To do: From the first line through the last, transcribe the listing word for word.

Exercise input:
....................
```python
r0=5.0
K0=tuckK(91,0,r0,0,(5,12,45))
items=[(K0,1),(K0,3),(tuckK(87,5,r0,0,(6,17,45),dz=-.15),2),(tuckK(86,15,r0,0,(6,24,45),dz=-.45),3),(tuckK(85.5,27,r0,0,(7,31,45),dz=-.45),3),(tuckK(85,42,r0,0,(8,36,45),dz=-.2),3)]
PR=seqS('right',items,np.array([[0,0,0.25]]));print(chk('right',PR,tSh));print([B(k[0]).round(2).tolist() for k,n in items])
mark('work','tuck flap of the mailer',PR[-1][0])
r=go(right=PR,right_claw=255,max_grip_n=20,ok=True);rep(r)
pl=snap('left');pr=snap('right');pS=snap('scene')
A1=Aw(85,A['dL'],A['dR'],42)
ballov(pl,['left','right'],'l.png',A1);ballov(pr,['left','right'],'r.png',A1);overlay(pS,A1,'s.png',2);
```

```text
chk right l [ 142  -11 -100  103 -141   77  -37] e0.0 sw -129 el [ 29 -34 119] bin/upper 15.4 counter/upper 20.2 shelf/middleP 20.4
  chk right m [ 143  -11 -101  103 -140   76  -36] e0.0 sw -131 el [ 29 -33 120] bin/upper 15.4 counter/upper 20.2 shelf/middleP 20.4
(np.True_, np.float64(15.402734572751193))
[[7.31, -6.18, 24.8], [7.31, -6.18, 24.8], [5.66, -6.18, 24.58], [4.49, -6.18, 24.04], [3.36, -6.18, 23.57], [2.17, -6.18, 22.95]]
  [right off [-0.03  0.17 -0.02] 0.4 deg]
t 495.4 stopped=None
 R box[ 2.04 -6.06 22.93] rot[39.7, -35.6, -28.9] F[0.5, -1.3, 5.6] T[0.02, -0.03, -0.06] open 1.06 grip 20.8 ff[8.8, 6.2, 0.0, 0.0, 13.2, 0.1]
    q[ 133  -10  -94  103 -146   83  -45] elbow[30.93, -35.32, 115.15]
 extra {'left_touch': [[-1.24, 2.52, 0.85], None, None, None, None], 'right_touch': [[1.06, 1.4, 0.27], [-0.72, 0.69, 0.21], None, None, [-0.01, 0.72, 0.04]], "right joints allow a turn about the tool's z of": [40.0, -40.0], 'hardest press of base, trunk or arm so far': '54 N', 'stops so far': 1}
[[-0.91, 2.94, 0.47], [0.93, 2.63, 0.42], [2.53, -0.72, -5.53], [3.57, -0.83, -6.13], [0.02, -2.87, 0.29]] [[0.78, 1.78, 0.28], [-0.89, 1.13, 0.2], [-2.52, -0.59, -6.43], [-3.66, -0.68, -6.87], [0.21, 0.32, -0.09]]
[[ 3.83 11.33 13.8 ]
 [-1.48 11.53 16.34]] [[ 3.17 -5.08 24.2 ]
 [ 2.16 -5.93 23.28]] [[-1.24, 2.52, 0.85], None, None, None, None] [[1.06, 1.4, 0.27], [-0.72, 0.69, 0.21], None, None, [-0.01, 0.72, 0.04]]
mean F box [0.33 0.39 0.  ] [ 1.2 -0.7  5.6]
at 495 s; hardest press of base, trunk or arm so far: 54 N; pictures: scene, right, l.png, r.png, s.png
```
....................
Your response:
```python
r0=5.0
K0=tuckK(91,0,r0,0,(5,12,45))
items=[(K0,1),(K0,3),(tuckK(87,5,r0,0,(6,17,45),dz=-.15),2),(tuckK(86,15,r0,0,(6,24,45),dz=-.45),3),(tuckK(85.5,27,r0,0,(7,31,45),dz=-.45),3),(tuckK(85,42,r0,0,(8,36,45),dz=-.2),3)]
PR=seqS('right',items,np.array([[0,0,0.25]]));print(chk('right',PR,tSh));print([B(k[0]).round(2).tolist() for k,n in items])
mark('work','tuck flap of the mailer',PR[-1][0])
r=go(right=PR,right_claw=255,max_grip_n=20,ok=True);rep(r)
pl=snap('left');pr=snap('right');pS=snap('scene')
A1=Aw(85,A['dL'],A['dR'],42)
ballov(pl,['left','right'],'l.png',A1);ballov(pr,['left','right'],'r.png',A1);overlay(pS,A1,'s.png',2);
```

```text
chk right l [ 142  -11 -100  103 -141   77  -37] e0.0 sw -129 el [ 29 -34 119] bin/upper 15.4 counter/upper 20.2 shelf/middleP 20.4
  chk right m [ 143  -11 -101  103 -140   76  -36] e0.0 sw -131 el [ 29 -33 120] bin/upper 15.4 counter/upper 20.2 shelf/middleP 20.4
(np.True_, np.float64(15.402734572751193))
[[7.31, -6.18, 24.8], [7.31, -6.18, 24.8], [5.66, -6.18, 24.58], [4.49, -6.18, 24.04], [3.36, -6.18, 23.57], [2.17, -6.18, 22.95]]
  [right off [-0.03  0.17 -0.02] 0.4 deg]
t 495.4 stopped=None
 R box[ 2.04 -6.06 22.93] rot[39.7, -35.6, -28.9] F[0.5, -1.3, 5.6] T[0.02, -0.03, -0.06] open 1.06 grip 20.8 ff[8.8, 6.2, 0.0, 0.0, 13.2, 0.1]
    q[ 133  -10  -94  103 -146   83  -45] elbow[30.93, -35.32, 115.15]
 extra {'left_touch': [[-1.24, 2.52, 0.85], None, None, None, None], 'right_touch': [[1.06, 1.4, 0.27], [-0.72, 0.69, 0.21], None, None, [-0.01, 0.72, 0.04]], "right joints allow a turn about the tool's z of": [40.0, -40.0], 'hardest press of base, trunk or arm so far': '54 N', 'stops so far': 1}
[[-0.91, 2.94, 0.47], [0.93, 2.63, 0.42], [2.53, -0.72, -5.53], [3.57, -0.83, -6.13], [0.02, -2.87, 0.29]] [[0.78, 1.78, 0.28], [-0.89, 1.13, 0.2], [-2.52, -0.59, -6.43], [-3.66, -0.68, -6.87], [0.21, 0.32, -0.09]]
[[ 3.83 11.33 13.8 ]
 [-1.48 11.53 16.34]] [[ 3.17 -5.08 24.2 ]
 [ 2.16 -5.93 23.28]] [[-1.24, 2.52, 0.85], None, None, None, None] [[1.06, 1.4, 0.27], [-0.72, 0.69, 0.21], None, None, [-0.01, 0.72, 0.04]]
mean F box [0.33 0.39 0.  ] [ 1.2 -0.7  5.6]
at 495 s; hardest press of base, trunk or arm so far: 54 N; pictures: scene, right, l.png, r.png, s.png
```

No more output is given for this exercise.